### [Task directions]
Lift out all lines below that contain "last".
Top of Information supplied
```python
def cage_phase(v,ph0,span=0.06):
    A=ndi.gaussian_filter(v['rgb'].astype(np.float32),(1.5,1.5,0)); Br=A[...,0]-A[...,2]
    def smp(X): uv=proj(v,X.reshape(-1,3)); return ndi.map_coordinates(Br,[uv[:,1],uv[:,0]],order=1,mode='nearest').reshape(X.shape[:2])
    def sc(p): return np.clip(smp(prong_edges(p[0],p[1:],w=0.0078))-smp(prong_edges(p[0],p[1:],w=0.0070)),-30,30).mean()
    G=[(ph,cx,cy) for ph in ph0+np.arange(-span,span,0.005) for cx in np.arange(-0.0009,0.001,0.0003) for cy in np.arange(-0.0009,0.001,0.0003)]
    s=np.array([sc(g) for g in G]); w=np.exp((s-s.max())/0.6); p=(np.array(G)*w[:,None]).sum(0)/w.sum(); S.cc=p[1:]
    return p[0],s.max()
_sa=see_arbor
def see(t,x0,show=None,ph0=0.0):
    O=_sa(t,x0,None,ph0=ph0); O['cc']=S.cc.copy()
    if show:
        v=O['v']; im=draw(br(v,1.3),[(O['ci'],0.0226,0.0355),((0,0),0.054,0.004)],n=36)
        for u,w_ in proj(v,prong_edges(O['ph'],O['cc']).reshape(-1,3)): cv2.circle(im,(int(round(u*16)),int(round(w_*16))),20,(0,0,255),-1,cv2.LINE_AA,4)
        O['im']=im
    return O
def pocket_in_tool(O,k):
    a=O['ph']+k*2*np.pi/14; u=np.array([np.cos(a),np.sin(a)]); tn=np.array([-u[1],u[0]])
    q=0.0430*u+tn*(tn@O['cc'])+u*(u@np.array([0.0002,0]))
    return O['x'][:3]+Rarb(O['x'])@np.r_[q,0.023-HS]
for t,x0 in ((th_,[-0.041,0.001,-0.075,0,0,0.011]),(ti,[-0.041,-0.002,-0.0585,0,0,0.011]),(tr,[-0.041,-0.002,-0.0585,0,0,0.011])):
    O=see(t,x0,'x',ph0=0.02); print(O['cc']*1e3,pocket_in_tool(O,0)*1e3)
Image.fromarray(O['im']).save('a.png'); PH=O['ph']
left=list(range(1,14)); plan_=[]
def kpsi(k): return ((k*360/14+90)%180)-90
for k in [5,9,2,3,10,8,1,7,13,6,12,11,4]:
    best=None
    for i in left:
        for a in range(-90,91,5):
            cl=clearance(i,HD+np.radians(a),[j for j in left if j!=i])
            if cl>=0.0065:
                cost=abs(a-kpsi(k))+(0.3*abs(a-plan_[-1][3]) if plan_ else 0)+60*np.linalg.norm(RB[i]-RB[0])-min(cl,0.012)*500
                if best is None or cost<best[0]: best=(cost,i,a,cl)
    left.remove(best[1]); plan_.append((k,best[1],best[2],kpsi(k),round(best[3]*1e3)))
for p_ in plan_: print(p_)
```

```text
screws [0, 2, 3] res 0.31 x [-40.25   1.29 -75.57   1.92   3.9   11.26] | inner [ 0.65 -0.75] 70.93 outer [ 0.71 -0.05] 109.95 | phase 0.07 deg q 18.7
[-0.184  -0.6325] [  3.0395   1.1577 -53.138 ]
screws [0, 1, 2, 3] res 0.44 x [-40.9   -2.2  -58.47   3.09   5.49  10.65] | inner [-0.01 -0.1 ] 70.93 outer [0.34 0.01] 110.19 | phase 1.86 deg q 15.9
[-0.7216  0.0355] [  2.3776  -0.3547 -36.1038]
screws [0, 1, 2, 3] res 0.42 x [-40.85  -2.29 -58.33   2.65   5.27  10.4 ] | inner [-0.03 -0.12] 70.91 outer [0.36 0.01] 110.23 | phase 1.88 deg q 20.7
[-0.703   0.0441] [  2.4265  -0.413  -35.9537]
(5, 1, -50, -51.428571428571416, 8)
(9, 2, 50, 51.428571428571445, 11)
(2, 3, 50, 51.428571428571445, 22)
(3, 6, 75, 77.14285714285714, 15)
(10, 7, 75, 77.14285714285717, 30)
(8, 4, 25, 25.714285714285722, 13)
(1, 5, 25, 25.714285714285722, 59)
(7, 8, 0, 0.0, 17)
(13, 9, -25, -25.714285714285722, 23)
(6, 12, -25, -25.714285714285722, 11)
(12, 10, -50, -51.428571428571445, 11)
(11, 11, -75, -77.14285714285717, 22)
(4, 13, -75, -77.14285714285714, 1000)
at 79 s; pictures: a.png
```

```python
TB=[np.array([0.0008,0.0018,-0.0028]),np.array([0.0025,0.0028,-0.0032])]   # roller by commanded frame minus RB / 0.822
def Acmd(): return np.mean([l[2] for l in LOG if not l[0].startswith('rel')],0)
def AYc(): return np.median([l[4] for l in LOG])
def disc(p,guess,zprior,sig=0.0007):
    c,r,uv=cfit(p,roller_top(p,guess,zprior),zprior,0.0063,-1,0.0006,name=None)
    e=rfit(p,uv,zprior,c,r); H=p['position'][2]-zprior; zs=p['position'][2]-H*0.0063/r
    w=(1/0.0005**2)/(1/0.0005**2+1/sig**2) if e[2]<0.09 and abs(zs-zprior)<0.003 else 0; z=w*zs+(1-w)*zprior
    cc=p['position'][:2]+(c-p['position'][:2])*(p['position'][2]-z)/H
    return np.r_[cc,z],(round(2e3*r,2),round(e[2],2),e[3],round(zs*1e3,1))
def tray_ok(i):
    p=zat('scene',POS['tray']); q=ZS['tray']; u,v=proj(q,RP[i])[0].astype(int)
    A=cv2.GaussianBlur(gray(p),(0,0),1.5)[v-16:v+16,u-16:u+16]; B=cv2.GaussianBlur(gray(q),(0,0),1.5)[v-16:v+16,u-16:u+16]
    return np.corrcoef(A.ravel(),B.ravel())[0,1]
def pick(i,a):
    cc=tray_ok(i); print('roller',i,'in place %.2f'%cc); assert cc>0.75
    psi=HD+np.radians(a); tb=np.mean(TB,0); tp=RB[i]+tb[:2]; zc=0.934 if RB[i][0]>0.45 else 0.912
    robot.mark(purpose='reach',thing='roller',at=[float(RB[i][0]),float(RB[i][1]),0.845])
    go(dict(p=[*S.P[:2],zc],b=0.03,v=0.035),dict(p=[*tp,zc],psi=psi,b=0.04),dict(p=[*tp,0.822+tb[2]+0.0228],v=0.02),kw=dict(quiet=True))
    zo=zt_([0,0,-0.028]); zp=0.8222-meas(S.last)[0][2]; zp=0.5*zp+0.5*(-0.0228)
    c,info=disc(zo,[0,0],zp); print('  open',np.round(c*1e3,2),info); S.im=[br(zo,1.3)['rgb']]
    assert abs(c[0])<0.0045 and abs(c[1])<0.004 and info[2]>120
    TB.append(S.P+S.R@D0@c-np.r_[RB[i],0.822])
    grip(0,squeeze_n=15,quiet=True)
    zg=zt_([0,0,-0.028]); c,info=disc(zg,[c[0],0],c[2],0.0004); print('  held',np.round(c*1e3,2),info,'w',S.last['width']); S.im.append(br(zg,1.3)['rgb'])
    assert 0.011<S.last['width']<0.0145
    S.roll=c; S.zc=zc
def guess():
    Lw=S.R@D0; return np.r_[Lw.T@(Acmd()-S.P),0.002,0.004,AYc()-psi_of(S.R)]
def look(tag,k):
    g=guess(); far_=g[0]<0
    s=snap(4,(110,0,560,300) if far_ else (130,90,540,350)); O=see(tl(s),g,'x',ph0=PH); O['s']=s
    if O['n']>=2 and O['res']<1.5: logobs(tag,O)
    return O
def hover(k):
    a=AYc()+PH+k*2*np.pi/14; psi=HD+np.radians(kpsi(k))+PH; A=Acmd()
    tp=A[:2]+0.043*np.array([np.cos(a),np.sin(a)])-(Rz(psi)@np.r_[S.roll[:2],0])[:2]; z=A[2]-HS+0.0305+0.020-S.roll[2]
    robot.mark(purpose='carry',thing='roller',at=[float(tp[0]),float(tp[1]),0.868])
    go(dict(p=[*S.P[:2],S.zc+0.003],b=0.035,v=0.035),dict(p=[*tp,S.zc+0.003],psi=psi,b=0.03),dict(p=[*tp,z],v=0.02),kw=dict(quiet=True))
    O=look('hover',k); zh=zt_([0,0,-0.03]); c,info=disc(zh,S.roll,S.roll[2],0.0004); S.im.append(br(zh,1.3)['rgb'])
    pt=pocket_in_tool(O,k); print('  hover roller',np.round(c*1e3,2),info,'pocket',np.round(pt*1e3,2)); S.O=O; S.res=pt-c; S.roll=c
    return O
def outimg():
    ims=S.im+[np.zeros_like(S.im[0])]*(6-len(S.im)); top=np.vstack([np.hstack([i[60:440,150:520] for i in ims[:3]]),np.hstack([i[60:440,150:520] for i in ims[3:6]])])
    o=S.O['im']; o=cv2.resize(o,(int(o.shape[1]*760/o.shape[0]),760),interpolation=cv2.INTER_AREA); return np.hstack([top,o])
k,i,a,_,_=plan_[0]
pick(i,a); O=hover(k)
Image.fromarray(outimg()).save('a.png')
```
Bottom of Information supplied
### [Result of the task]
    zo=zt_([0,0,-0.028]); zp=0.8222-meas(S.last)[0][2]; zp=0.5*zp+0.5*(-0.0228)
    zg=zt_([0,0,-0.028]); c,info=disc(zg,[c[0],0],c[2],0.0004); print('  held',np.round(c*1e3,2),info,'w',S.last['width']); S.im.append(br(zg,1.3)['rgb'])
    assert 0.011<S.last['width']<0.0145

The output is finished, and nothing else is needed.